Programmers are much more likely to face network architecture issues in
Visual Basic version 3.0 than with version 2.0. This is because of the
fuller implementation of ODBC and the inclusion of the Microsoft Access
engine and its ISAM database connectivity.
Some programmers use Visual Basic version 3.0 as the center of mission-
critical database management systems connected to proprietary databases.
For example, a Visual Basic version 3.0 application could be written as
a front end for an enterprise-wide information system containing data in
formats for SQL Server, Oracle, dBASE and FoxPro. The Visual Basic
application could integrate data from all these sources and from multiple
servers. The performance of a system such as this depends significantly
on the network behavior and back-end systems outside of Visual Basic.

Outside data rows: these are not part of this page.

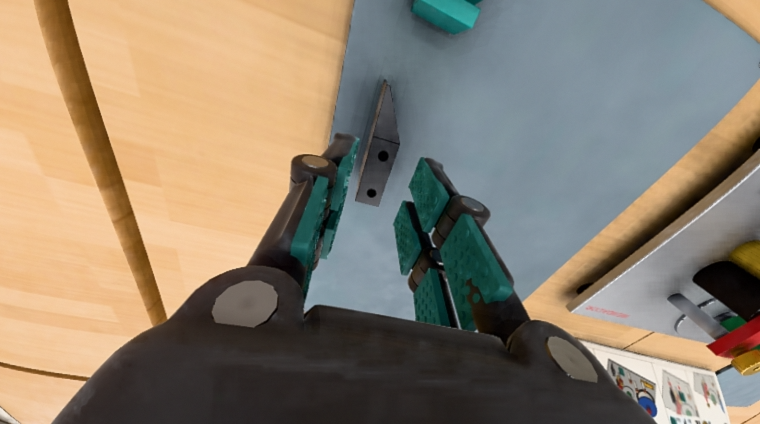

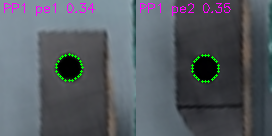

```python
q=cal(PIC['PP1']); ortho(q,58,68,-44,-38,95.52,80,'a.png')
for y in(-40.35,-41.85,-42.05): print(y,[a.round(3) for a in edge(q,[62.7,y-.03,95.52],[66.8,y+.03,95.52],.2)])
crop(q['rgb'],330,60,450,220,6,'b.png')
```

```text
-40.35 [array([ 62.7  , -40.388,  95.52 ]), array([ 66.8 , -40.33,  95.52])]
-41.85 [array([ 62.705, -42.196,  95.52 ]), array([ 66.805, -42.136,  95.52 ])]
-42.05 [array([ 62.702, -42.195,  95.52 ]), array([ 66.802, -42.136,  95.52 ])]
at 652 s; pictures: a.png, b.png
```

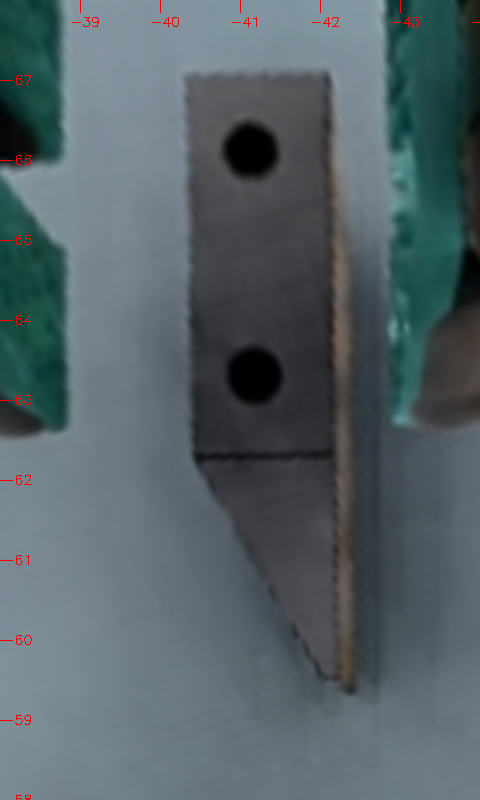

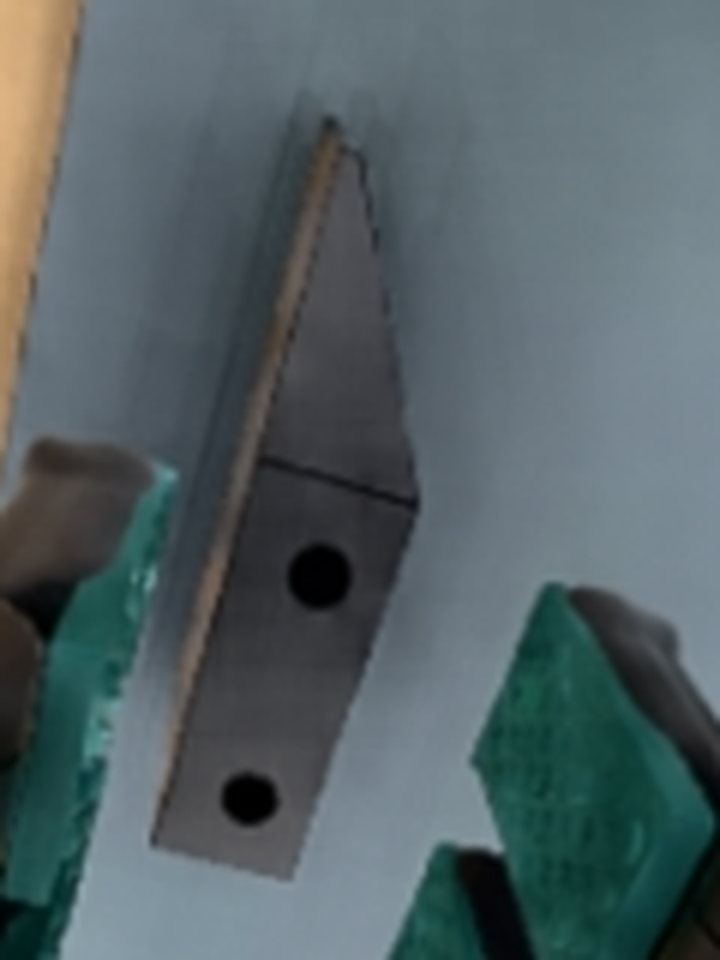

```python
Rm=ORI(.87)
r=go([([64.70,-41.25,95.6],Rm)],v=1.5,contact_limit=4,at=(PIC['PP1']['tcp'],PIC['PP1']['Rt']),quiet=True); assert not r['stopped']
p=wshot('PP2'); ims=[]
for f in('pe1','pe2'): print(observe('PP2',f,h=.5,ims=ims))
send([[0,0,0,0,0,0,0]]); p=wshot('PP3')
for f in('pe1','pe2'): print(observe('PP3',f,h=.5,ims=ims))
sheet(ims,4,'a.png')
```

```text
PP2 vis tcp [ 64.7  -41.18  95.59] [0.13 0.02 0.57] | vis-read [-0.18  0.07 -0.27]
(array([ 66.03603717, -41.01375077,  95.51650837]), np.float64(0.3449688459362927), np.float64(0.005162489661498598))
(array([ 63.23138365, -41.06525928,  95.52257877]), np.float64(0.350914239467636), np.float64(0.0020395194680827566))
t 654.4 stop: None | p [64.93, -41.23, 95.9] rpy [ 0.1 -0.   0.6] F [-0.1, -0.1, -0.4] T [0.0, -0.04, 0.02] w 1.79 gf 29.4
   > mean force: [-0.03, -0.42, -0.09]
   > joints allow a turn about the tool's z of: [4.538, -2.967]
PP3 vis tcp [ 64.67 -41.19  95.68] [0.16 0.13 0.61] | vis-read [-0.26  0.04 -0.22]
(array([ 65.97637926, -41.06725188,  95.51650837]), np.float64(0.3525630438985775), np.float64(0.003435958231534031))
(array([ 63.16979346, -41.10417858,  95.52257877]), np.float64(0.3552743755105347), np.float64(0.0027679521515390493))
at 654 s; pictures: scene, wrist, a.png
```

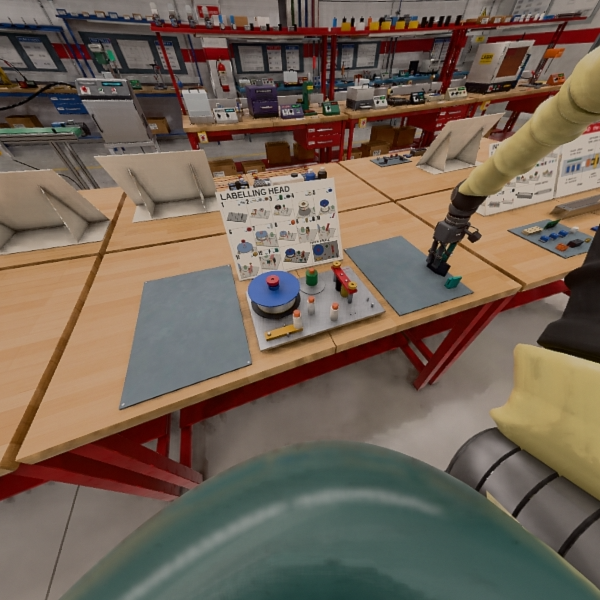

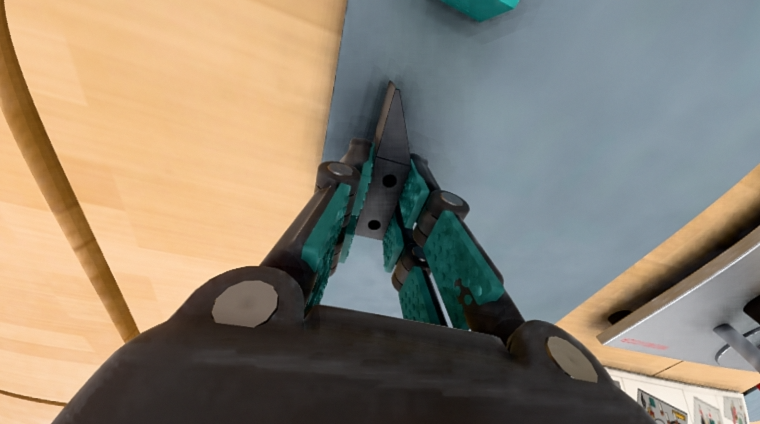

RELATIONAL DATABASE THEORY
Database Models
The field of computer science has evolved four models for databases, in
the following order of progressing theory and technology:
- Flat File Database
- Hierarchical Database
- Network Database
- Relational Database
The relational model is a major step forward for database programmers. With
the relational model, none of the physical and logical pointers between
records are exposed to the programmer. The relational database handles all
low-level structure. A relational database management system (RDBMS) makes
database programming much easier and more flexible than earlier database
systems.
Relational Database Model
Visual Basic uses a relational database model. The relational database
model offers the following benefits:
- Organizes data in a collection of tables making the design easy
to understand.
- Provides a relationally complete language for data definition,
retrieval, and update. It is non-procedural and criteria-based.

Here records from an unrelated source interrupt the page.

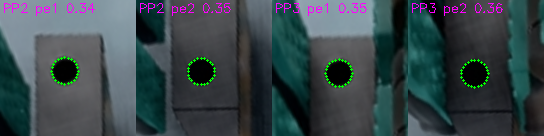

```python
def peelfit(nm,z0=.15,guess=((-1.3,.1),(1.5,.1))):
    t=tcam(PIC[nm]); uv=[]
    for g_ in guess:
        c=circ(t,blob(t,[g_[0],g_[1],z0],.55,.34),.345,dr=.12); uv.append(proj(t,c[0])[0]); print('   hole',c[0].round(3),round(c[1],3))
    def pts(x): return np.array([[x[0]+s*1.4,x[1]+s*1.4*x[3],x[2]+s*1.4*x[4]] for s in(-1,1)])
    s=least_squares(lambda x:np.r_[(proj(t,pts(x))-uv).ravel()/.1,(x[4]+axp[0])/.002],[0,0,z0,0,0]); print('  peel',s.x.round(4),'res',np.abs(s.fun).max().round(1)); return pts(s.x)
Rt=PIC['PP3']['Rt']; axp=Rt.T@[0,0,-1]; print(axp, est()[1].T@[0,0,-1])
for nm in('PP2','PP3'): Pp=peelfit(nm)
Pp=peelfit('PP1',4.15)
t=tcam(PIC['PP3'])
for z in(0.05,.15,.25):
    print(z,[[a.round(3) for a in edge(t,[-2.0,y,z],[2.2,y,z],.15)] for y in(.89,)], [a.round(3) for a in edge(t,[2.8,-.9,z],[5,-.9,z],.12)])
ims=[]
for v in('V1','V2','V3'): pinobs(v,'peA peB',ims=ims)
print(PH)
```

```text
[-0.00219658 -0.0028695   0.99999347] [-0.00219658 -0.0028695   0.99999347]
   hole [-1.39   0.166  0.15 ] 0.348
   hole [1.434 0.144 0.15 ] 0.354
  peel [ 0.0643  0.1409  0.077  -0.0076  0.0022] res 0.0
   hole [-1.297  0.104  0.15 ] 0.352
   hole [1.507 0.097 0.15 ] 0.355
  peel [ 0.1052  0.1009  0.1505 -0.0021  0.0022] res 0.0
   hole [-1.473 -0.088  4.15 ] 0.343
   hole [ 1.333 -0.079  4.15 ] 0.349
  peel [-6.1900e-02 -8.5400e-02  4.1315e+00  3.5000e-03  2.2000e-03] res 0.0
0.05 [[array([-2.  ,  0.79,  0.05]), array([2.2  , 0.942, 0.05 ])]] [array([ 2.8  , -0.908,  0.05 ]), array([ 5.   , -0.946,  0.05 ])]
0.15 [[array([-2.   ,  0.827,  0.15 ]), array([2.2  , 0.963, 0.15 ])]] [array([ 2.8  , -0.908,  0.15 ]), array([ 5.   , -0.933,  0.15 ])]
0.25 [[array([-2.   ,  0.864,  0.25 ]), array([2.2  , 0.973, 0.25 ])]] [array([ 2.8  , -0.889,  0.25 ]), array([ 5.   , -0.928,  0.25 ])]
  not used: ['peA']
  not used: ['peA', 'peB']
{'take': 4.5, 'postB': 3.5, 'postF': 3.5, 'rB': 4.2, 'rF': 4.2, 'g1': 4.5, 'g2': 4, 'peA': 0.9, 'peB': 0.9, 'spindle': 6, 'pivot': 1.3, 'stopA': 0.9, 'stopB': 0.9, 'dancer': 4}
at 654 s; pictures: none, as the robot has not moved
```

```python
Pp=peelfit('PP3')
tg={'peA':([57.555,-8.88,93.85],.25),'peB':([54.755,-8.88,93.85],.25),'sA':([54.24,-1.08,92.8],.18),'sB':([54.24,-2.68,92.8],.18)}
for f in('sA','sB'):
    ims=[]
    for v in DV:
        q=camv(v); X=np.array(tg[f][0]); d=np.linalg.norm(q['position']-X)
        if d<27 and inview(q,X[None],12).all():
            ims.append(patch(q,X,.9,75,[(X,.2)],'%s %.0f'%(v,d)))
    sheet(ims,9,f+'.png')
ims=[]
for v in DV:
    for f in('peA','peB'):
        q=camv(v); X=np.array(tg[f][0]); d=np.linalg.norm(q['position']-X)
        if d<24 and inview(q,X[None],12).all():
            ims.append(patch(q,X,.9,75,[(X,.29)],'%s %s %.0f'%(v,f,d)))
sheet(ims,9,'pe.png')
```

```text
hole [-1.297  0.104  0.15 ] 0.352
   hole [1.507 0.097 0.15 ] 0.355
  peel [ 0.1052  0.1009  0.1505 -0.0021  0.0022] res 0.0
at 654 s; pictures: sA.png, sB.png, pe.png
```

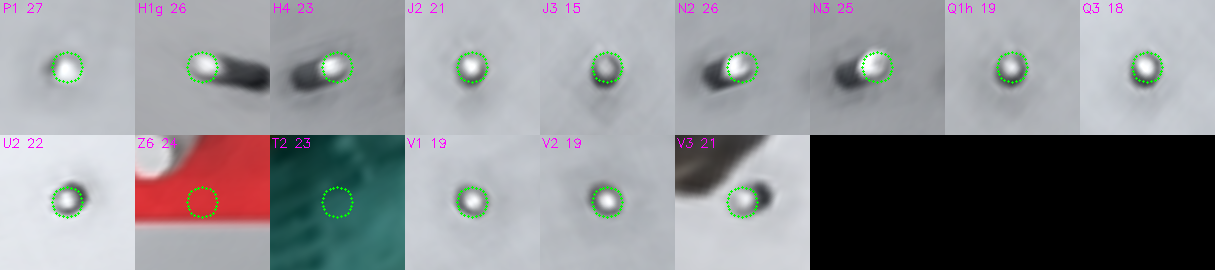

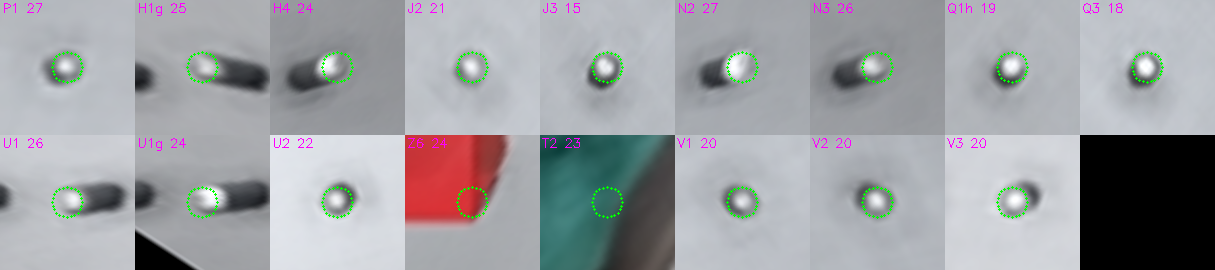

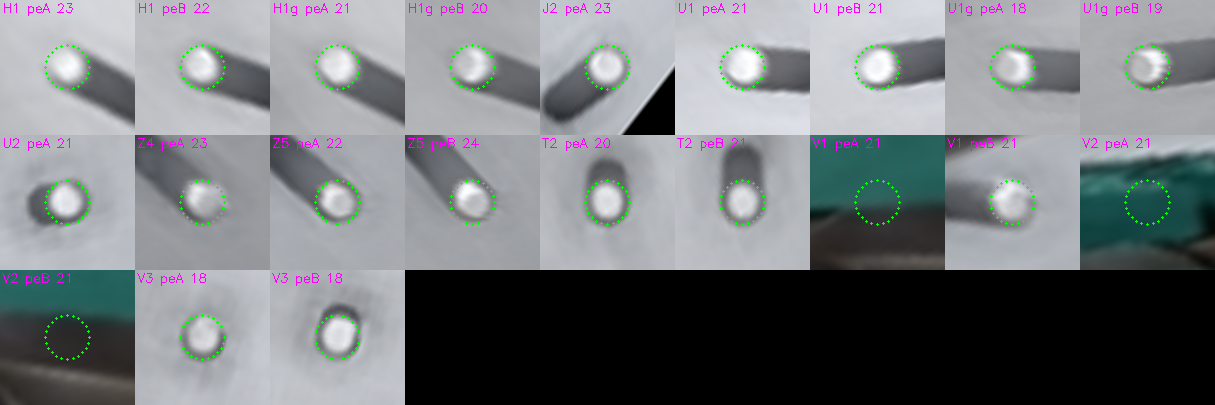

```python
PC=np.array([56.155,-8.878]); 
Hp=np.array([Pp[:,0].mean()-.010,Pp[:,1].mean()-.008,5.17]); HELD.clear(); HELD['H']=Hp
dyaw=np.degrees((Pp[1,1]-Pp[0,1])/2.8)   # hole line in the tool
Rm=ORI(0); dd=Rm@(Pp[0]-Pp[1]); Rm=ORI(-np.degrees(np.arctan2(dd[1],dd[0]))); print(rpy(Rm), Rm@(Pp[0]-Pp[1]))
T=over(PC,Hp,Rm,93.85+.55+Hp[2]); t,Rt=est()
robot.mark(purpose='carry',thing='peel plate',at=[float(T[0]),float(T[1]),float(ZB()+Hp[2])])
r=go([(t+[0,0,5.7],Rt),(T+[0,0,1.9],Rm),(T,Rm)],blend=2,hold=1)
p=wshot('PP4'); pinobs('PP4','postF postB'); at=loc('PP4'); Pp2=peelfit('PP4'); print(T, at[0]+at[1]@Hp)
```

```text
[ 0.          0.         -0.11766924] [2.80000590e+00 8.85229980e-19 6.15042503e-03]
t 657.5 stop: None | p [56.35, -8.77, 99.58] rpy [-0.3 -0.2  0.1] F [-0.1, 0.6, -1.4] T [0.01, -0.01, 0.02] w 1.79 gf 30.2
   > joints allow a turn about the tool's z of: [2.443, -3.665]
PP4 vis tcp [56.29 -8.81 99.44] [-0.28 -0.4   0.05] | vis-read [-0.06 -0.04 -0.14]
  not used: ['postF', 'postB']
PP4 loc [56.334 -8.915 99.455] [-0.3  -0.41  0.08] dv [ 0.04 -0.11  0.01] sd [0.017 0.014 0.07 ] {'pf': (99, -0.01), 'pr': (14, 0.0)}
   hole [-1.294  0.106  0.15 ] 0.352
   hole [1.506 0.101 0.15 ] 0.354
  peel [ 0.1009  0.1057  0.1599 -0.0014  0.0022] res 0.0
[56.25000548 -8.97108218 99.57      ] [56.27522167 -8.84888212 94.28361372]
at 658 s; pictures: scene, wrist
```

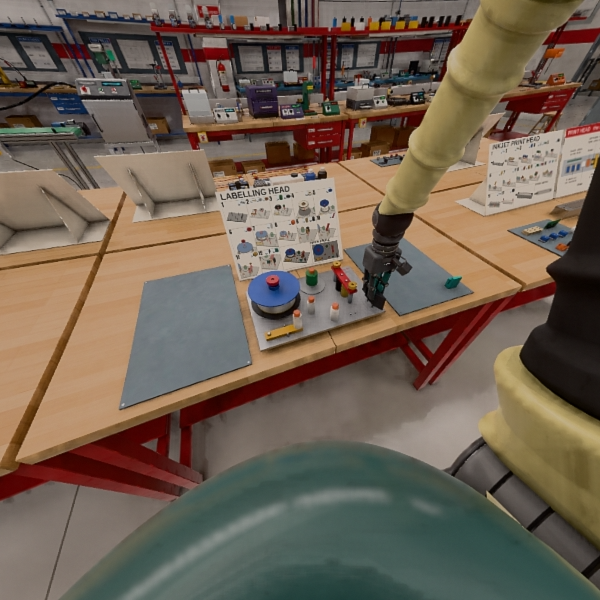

- Provides data integrity rules that define consistent states of the
database to improve data reliability.
A relational database management system (RDBMS) is software that allows you
to represent your data according to the relational model. Both the
programmer and the user think in terms of groups of tables comprising the
database, with tables composed of rows and columns. The data in those rows
and columns relate to each other according to a consistent theory and
practice.
Relational databases support a standard language called Structured Query
Language (SQL). SQL has evolved into a comprehensive language for
controlling and interacting with a database management system (DBMS). SQL
is now a standard approved by the American National Standards Institute
(ANSI).
SQL provides three important functions:
- Data Definition -- to define the tables that hold the data.
- Data Manipulation -- to insert, update, or delete information stored in
tables.
- Data Control -- to prevent access to private data in the database.
Dr. Codd, considered the father of relational database theory, has defined
twelve conditions that a database must obey to be considered fully
relational, and he defined three criteria for a minimally relational DBMS:
- Information is represented as values in tables.
- Internal data structures and pointers are not visible to the user.
- The DBMS language supports at least the following syntax:
SELECTION, PROJECTION, and JOIN.
These three criteria are necessary and sufficient for a minimally
relational definition because of the following:
- The relational operations only work on tables, therefore all the data
must be in tables.
- If internal data structures and pointers were visible to the user,
the data would not appear to be in a table. It would appear to be in
some DBMS dependent structure.
- Without SELECTION, the DBMS could not perform operations on subsets of
the table. It would be forced to operate on the entire table. In effect,
it would be just a file handler.
Without PROJECTION, the DBMS could only perform operations on an entire
row. Therefore, it would be just a unit record handler.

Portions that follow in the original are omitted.